I mentioned recently my puzzlement that Trump’s MAGA followers still talk to Jordan Klepper even though his clips make them look ridiculous. In an interview, he answers that question, saying it it is not hard at all to find people willing to talk, even if they know of him and his work.

But at a Donald Trump rally in June, he looked genuinely flabbergasted when a couple of young women seemingly had no knowledge of what happened on January 6, 2021 (see clip below).

“There’s definitely a surprise to be found at every Trump event,” Klepper tells Deadline. “I wish I could say that we went to these places, and we were fishing for people, but that’s not the case, we only talk to anybody who would like to talk to us. More often than not, people want to come in and talk to us. But the fact that they had never heard of January 6, even the terminology around insurrection was new to them was frankly shocking to me. I knew there was a rock a lot of people lived underneath, I just had no idea it was so encompassing.”

One of the more curious elements of Klepper’s segments is why so many right-wing folk are willing to talk with him, given that he is essentially making fun of them. But he likens it to being a heel in wrestling, that Trump supporters see this as entertainment.

“I probably took 50 or 60 selfies with people who were excited to just see somebody involved in the narrative surrounding this Trump World,” he says. “There are even politicians at CPAC who would come up and ask if they could set up a time [to talk]. You become like a villain in the Trump universe. It’s always that the rallies are like a sporting event. There’s ideology, there’s pomp and circumstance, it is fun, it’s entertainment and that also speaks to why people talk to me.”

Still seems a bit strange to me. Maybe it is because I at least try not to look like an idiot, even if I do not always succeed.

Comments

  1. sonofrojblake says

    I at least try not to look like an idiot

    This is why it seems strange to you -- you value knowledge, you respect learning, you elevate expertise.
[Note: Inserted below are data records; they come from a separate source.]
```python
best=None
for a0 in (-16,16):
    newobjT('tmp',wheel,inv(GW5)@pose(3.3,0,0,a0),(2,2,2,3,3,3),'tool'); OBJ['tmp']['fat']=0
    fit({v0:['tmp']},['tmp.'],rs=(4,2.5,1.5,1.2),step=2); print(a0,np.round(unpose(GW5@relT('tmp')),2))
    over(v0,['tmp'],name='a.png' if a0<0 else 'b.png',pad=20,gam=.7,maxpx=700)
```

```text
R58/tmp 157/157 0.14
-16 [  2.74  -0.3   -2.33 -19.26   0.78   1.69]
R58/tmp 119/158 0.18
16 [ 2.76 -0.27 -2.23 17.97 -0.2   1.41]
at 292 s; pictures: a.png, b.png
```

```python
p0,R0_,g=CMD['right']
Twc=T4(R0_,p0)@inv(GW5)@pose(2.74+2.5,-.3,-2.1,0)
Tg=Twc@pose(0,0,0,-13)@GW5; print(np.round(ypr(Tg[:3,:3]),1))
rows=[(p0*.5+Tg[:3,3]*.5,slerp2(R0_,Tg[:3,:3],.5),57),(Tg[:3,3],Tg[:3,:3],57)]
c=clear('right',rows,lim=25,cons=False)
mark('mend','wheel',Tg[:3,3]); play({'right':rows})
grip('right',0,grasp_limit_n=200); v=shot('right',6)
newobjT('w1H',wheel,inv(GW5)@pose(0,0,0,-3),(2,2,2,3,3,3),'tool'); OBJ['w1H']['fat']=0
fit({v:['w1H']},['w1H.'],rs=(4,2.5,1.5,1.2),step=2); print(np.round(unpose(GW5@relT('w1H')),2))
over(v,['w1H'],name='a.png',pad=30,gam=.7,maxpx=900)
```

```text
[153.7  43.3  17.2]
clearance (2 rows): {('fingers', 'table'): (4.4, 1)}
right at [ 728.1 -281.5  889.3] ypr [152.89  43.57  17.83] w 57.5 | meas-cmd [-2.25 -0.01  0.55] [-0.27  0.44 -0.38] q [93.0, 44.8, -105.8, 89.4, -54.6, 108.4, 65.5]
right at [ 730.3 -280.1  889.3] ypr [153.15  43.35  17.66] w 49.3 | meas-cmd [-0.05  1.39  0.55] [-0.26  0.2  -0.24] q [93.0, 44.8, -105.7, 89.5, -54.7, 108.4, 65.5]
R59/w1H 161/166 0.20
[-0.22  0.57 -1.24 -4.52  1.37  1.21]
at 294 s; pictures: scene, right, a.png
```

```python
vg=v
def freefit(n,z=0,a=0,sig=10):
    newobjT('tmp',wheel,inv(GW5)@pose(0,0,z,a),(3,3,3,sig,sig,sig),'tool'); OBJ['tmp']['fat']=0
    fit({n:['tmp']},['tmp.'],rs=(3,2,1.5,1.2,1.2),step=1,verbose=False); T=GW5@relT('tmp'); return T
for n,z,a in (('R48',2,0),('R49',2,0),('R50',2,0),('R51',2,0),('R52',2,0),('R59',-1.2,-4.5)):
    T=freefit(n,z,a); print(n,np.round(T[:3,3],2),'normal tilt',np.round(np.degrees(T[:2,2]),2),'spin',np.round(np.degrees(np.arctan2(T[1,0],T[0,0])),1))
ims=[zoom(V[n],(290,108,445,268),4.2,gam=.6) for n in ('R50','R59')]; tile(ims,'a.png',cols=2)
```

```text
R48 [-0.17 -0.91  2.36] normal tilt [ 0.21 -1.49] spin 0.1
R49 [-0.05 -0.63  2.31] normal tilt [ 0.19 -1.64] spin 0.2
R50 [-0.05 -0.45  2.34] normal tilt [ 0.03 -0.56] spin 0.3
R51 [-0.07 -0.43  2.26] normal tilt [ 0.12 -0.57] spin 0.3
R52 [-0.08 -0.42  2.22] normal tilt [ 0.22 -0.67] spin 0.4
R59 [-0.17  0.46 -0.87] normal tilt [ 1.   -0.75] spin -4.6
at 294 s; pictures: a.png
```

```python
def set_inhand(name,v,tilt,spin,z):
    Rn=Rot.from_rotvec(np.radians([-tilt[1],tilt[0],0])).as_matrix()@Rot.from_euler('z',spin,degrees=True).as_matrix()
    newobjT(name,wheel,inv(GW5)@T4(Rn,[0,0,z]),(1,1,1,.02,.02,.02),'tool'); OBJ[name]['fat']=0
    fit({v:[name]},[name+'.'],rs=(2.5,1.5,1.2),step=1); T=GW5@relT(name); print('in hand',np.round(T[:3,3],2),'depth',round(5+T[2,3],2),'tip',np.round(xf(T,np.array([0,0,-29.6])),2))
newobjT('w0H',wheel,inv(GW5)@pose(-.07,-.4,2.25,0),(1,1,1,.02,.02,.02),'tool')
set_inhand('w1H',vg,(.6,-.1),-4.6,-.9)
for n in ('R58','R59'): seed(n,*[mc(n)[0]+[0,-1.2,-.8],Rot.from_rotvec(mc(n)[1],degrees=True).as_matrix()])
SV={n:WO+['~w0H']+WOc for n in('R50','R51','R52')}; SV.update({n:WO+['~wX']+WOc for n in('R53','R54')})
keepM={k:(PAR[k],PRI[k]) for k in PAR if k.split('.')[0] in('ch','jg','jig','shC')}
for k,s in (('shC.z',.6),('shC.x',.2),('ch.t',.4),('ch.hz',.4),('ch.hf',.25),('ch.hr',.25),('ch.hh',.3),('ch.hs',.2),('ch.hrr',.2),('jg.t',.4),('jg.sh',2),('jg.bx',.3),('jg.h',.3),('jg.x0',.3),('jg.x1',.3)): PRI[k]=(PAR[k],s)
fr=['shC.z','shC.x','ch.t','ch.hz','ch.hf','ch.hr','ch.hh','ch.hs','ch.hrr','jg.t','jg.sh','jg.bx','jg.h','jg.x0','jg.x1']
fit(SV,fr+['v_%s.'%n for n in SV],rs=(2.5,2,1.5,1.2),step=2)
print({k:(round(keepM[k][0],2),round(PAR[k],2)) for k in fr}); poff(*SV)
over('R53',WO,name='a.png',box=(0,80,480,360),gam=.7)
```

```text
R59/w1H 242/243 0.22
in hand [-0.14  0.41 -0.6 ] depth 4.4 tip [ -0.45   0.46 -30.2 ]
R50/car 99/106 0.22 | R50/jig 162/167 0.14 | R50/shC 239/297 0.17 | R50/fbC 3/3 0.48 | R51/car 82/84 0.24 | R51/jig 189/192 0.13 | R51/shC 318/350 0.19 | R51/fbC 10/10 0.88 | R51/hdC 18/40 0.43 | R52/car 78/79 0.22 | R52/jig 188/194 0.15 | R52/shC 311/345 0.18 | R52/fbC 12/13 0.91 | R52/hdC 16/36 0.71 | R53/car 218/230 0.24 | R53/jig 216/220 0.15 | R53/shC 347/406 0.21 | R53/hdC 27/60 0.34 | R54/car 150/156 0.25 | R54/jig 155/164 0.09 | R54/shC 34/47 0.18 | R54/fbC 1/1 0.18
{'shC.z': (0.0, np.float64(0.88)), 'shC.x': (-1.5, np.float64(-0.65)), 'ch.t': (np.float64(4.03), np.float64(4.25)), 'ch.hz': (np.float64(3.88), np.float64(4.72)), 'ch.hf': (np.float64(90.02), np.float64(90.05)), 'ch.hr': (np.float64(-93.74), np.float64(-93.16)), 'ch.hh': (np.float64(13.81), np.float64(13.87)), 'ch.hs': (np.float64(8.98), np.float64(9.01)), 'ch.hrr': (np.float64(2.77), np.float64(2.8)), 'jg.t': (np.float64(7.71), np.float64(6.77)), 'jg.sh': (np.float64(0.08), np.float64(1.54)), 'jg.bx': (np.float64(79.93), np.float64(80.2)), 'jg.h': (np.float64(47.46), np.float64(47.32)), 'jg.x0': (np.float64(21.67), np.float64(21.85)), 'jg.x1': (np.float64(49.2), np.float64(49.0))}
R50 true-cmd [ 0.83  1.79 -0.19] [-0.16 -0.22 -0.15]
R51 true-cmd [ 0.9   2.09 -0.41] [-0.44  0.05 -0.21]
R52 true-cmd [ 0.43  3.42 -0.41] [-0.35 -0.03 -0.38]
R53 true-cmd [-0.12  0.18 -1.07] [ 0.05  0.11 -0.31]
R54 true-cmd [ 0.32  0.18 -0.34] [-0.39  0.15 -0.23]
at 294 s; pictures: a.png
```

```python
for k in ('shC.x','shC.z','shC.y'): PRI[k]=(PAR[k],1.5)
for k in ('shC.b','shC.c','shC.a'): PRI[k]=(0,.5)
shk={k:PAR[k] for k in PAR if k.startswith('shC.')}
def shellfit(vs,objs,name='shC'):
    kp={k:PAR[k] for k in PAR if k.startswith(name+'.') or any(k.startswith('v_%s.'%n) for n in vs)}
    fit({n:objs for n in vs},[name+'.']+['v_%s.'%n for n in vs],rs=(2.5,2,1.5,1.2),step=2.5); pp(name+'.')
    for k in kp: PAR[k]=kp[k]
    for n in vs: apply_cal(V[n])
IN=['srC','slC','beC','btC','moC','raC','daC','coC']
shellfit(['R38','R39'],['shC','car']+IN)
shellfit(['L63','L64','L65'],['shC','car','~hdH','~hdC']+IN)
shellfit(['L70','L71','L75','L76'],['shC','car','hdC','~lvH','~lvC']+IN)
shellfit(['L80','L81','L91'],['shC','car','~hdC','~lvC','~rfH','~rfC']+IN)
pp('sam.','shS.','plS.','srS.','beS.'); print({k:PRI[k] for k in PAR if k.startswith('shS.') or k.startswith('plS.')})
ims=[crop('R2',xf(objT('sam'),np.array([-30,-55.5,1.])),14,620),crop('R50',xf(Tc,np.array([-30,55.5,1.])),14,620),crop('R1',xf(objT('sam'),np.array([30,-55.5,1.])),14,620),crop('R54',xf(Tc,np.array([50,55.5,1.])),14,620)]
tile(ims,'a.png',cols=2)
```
But as Michael Gove famously observed, the public (he meant the British public, but it works x10 for the American public) have “had enough of experts”. Anti-intellectualism has won, here and in the US.

    For these people, looking like an idiot is not a bug, it’s a feature. They’d really, truly, be more worried about coming across as clever -- if any of their neighbours or fellow-churchgoers had reason to suspect they might have two braincells to rub together, they’d risk ostracism, even potentially violence.

    We all surely observed similar at school. The UK insult for kids who dare to be clever is “swot”. Not sure what the US equivalent is -- nerd? Pencil-neck? But the tendency of the stupid to circle the wagons starts before our age hits double figures. All this proves is that these people never really grew out of it.

  2. says

    But at a Donald Trump rally in June, he looked genuinely flabbergasted when a couple of young women seemingly had no knowledge of what happened on January 6, 2021…

    They’re enemies of damn near everyone I’ve known and everything I’ve learned to love and admire about my country; but I also sympathize with them a little — they’re in the same situation as all those Russians (including front-line soldiers) who are just as clueless about what their government is doing in Ukraine.

  3. khms says

    The problem with appearing smart in the English-speaking world (less sure about other places) isn’t even new. Anyone remember (from books, nobody here is this old) the term “blue-stocking”, from a time when it was terrible for women to appear intelligent?

  4. Katydid says

    I get a catalog periodically called Bluestocking, that has (mostly) interesting books. Yes, it’s usually been a great sin in western society for women to be smart. Norma Jean Baker had quite a career playing a woman so stupid it was a wonder she could stand up. Men loved it.

  5. Katydid says

    Sorry--to be clear; the catalog mostly carries books and many of them are interesting, but it also carries odds-and-ends of an intellectual or artistic nature.